Single by Hitorie

from the album Pharmacy
- Language: Japanese
- Released: April 30, 2022 (digital) May 25, 2022 (CD)
- Recorded: 2022
- Genre: Alternative rock; disco rock; pop rock;
- Label: Sony Music Associated Records
- Composer: Yumao
- Lyricist: Shinoda
- Producer: Hitorie

Music video
- YouTube

= Kazehana (song) =

"Kaze, Hana" (風、花, lit. "Wind, Flower") is a song by Japanese rock band Hitorie. It was composed by the band's drummer Yumao, with lyrics written by vocalist and guitarist Shinoda. The song was released digitally on April 30, 2022, and physically on May 25, 2022, through Sony Music Records. It serves as the ending theme for the MAPPA-produced anime television series Dance Dance Danseur, based on the manga by George Asakura.
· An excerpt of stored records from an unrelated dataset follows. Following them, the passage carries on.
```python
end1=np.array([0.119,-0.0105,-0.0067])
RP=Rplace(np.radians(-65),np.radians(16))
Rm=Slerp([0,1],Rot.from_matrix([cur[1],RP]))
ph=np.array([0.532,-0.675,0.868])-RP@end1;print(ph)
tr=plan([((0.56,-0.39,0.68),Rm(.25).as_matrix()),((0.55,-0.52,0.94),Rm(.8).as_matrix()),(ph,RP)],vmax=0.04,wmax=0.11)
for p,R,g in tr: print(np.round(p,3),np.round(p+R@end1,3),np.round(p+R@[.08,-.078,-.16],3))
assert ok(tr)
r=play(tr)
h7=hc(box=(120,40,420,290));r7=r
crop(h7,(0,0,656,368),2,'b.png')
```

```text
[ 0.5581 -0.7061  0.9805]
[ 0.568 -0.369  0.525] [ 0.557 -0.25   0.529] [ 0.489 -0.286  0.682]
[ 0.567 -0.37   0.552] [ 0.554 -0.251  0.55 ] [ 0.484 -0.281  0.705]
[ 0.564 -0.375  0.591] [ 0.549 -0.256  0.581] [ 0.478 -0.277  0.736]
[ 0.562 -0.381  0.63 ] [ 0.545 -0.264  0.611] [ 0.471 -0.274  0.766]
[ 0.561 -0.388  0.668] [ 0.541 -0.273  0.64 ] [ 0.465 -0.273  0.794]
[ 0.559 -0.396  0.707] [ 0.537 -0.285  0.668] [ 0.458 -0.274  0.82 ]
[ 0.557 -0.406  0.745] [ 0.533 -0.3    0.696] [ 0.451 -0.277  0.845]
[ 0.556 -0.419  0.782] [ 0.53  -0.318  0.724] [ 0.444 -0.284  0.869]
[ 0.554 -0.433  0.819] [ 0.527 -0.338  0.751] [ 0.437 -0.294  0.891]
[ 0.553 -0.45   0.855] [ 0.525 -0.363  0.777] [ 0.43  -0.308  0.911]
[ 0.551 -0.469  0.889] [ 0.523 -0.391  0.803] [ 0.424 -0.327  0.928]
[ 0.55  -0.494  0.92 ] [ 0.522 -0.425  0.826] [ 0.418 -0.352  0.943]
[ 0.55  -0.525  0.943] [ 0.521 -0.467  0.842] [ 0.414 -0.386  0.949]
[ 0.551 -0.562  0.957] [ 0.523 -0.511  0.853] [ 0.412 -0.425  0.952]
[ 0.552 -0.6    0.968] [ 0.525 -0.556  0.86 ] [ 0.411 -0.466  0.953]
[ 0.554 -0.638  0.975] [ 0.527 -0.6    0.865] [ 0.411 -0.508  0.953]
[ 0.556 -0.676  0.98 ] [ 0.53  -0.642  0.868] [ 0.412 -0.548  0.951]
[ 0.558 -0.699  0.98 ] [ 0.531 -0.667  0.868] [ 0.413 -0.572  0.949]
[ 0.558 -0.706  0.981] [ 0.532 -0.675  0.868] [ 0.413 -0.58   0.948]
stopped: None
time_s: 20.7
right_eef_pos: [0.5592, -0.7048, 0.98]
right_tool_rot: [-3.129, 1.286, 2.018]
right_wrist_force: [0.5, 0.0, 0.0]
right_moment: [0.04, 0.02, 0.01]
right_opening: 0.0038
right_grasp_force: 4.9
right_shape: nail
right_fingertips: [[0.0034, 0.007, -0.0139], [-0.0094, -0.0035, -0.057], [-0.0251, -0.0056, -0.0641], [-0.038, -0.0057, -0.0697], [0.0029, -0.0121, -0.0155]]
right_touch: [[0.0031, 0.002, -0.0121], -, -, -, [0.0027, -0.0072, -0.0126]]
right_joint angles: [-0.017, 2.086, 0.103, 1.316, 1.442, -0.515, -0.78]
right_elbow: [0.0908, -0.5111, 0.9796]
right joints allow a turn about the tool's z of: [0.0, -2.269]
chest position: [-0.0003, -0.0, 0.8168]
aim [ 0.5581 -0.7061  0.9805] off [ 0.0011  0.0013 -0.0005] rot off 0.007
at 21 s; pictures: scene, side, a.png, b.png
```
The track marked a significant turning point in Hitorie's musical direction, incorporating 1970s disco and pop rock elements that expanded the band's sonic palette, and was later featured on their sixth studio album Pharmacy (2022). The single was released in two physical editions, accompanied by a music video directed by INPINE that blended live-action and animation for the first time in the band's history.

== Background ==
On February 6, 2022, it was announced that Hitorie would perform the ending theme for the anime adaptation of George Asakura's ballet manga Dance Dance Danseur. The series, animated by MAPPA and directed by Munehisa Sakai, premiered in the Super Animeism programming block in April 2022. Shinoda expressed his astonishment at the collaboration, stating that he felt "miracles really do happen" and that he re-read the original manga from the beginning to prepare for the song's creation.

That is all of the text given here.